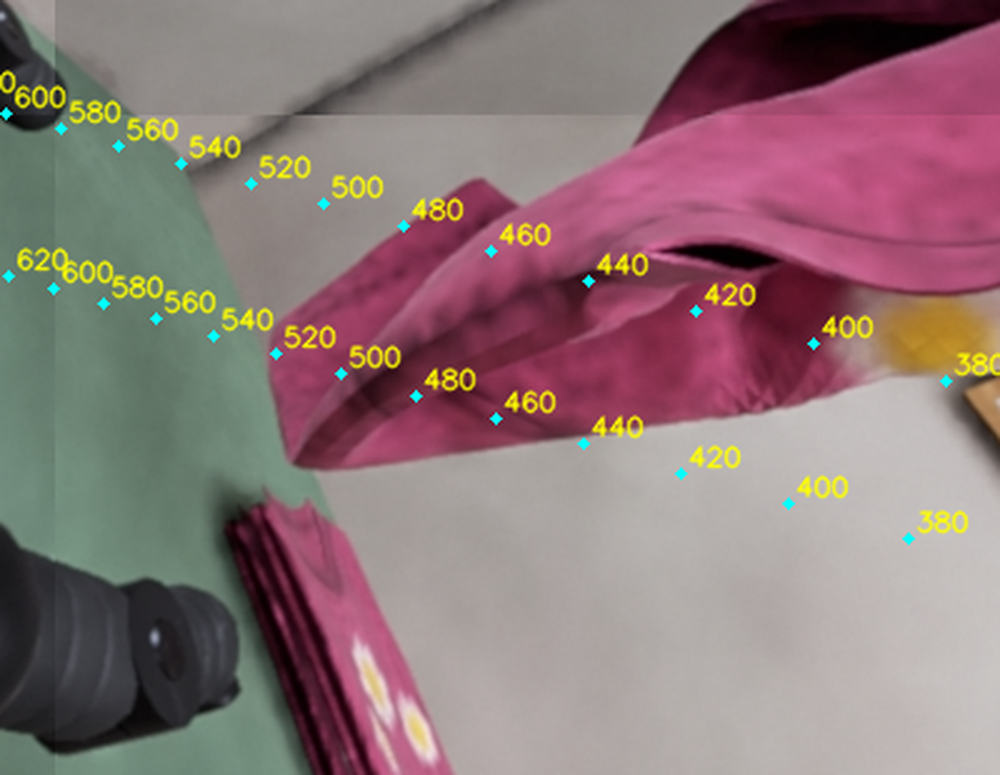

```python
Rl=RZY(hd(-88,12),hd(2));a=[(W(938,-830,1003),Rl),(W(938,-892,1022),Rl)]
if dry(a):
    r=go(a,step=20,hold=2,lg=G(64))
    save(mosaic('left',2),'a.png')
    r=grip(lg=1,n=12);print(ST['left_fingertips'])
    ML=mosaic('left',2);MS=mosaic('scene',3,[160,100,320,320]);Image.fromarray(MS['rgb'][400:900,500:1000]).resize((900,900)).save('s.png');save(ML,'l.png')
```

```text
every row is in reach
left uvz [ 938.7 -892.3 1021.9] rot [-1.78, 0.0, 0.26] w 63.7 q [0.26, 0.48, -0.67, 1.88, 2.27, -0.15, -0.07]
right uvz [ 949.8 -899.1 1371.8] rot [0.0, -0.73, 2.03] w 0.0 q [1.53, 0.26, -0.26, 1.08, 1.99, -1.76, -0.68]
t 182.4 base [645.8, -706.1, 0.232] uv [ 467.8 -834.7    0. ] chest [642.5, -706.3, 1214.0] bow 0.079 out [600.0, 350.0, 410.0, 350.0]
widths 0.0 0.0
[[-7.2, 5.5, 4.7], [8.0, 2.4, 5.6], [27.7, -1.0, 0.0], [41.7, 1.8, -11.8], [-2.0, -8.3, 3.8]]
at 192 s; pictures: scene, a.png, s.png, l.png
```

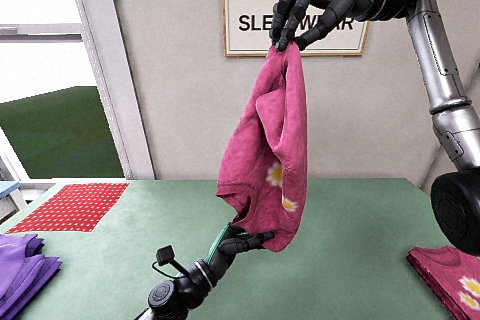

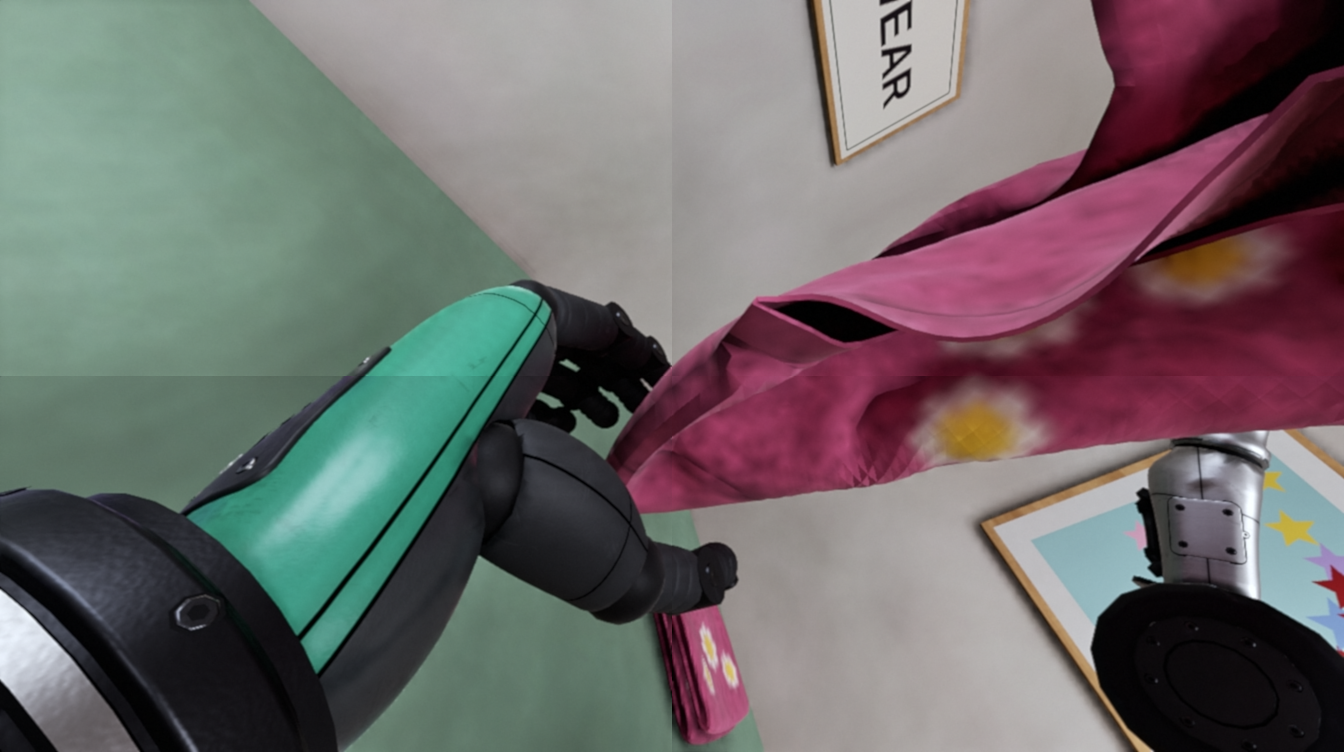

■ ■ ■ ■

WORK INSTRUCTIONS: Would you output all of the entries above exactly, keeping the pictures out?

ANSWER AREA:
```python
Rl=RZY(hd(-88,12),hd(2));a=[(W(938,-830,1003),Rl),(W(938,-892,1022),Rl)]
if dry(a):
    r=go(a,step=20,hold=2,lg=G(64))
    save(mosaic('left',2),'a.png')
    r=grip(lg=1,n=12);print(ST['left_fingertips'])
    ML=mosaic('left',2);MS=mosaic('scene',3,[160,100,320,320]);Image.fromarray(MS['rgb'][400:900,500:1000]).resize((900,900)).save('s.png');save(ML,'l.png')
```

```text
every row is in reach
left uvz [ 938.7 -892.3 1021.9] rot [-1.78, 0.0, 0.26] w 63.7 q [0.26, 0.48, -0.67, 1.88, 2.27, -0.15, -0.07]
right uvz [ 949.8 -899.1 1371.8] rot [0.0, -0.73, 2.03] w 0.0 q [1.53, 0.26, -0.26, 1.08, 1.99, -1.76, -0.68]
t 182.4 base [645.8, -706.1, 0.232] uv [ 467.8 -834.7    0. ] chest [642.5, -706.3, 1214.0] bow 0.079 out [600.0, 350.0, 410.0, 350.0]
widths 0.0 0.0
[[-7.2, 5.5, 4.7], [8.0, 2.4, 5.6], [27.7, -1.0, 0.0], [41.7, 1.8, -11.8], [-2.0, -8.3, 3.8]]
at 192 s; pictures: scene, a.png, s.png, l.png
```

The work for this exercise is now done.